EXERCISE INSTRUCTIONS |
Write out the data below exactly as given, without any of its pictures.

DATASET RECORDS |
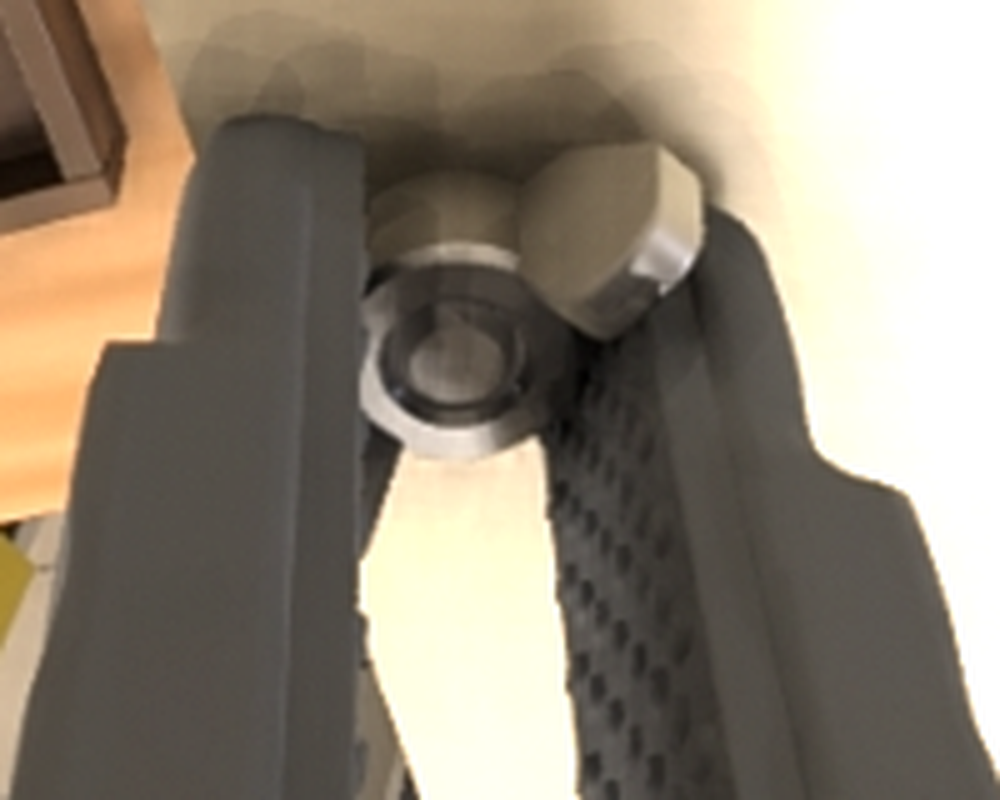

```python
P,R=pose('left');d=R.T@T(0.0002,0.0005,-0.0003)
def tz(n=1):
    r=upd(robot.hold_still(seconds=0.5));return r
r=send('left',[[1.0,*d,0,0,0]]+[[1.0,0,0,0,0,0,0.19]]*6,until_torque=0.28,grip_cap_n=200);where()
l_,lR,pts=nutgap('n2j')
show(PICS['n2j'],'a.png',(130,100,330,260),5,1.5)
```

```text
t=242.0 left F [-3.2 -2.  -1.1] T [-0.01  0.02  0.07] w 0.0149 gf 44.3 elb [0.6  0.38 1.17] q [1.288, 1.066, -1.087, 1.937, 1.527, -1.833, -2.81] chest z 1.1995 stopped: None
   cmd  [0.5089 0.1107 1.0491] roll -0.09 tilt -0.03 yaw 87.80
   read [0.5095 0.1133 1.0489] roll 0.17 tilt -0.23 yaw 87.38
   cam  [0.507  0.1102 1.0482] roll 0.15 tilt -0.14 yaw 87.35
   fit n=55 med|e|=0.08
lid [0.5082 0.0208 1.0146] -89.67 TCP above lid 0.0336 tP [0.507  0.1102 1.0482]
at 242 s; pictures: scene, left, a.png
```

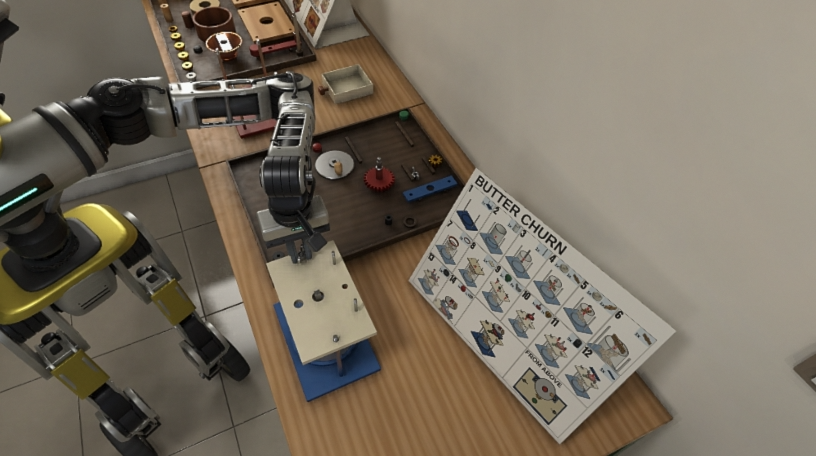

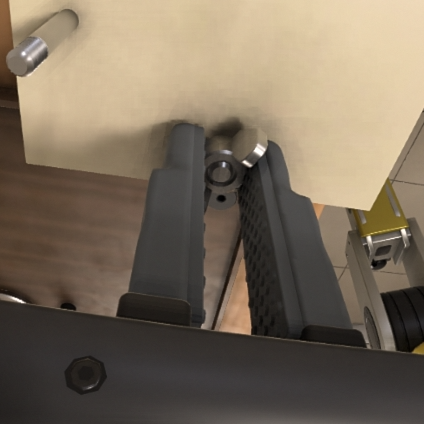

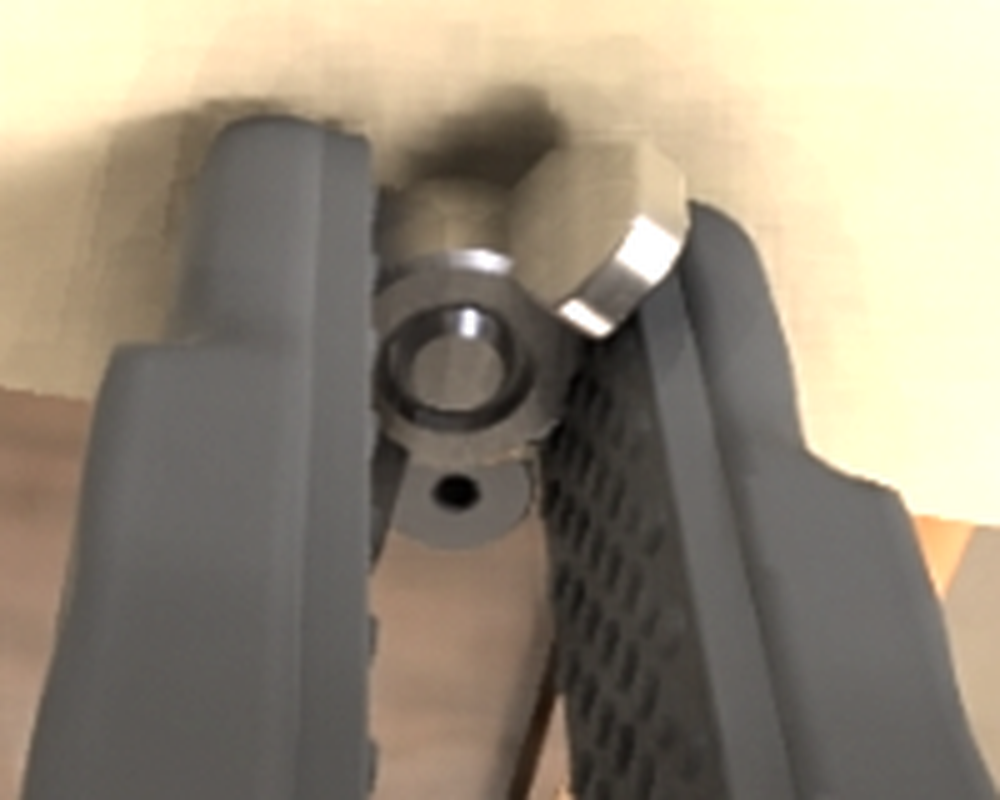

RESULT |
```python
P,R=pose('left');d=R.T@T(0.0002,0.0005,-0.0003)
def tz(n=1):
    r=upd(robot.hold_still(seconds=0.5));return r
r=send('left',[[1.0,*d,0,0,0]]+[[1.0,0,0,0,0,0,0.19]]*6,until_torque=0.28,grip_cap_n=200);where()
l_,lR,pts=nutgap('n2j')
show(PICS['n2j'],'a.png',(130,100,330,260),5,1.5)
```

```text
t=242.0 left F [-3.2 -2.  -1.1] T [-0.01  0.02  0.07] w 0.0149 gf 44.3 elb [0.6  0.38 1.17] q [1.288, 1.066, -1.087, 1.937, 1.527, -1.833, -2.81] chest z 1.1995 stopped: None
   cmd  [0.5089 0.1107 1.0491] roll -0.09 tilt -0.03 yaw 87.80
   read [0.5095 0.1133 1.0489] roll 0.17 tilt -0.23 yaw 87.38
   cam  [0.507  0.1102 1.0482] roll 0.15 tilt -0.14 yaw 87.35
   fit n=55 med|e|=0.08
lid [0.5082 0.0208 1.0146] -89.67 TCP above lid 0.0336 tP [0.507  0.1102 1.0482]
at 242 s; pictures: scene, left, a.png
```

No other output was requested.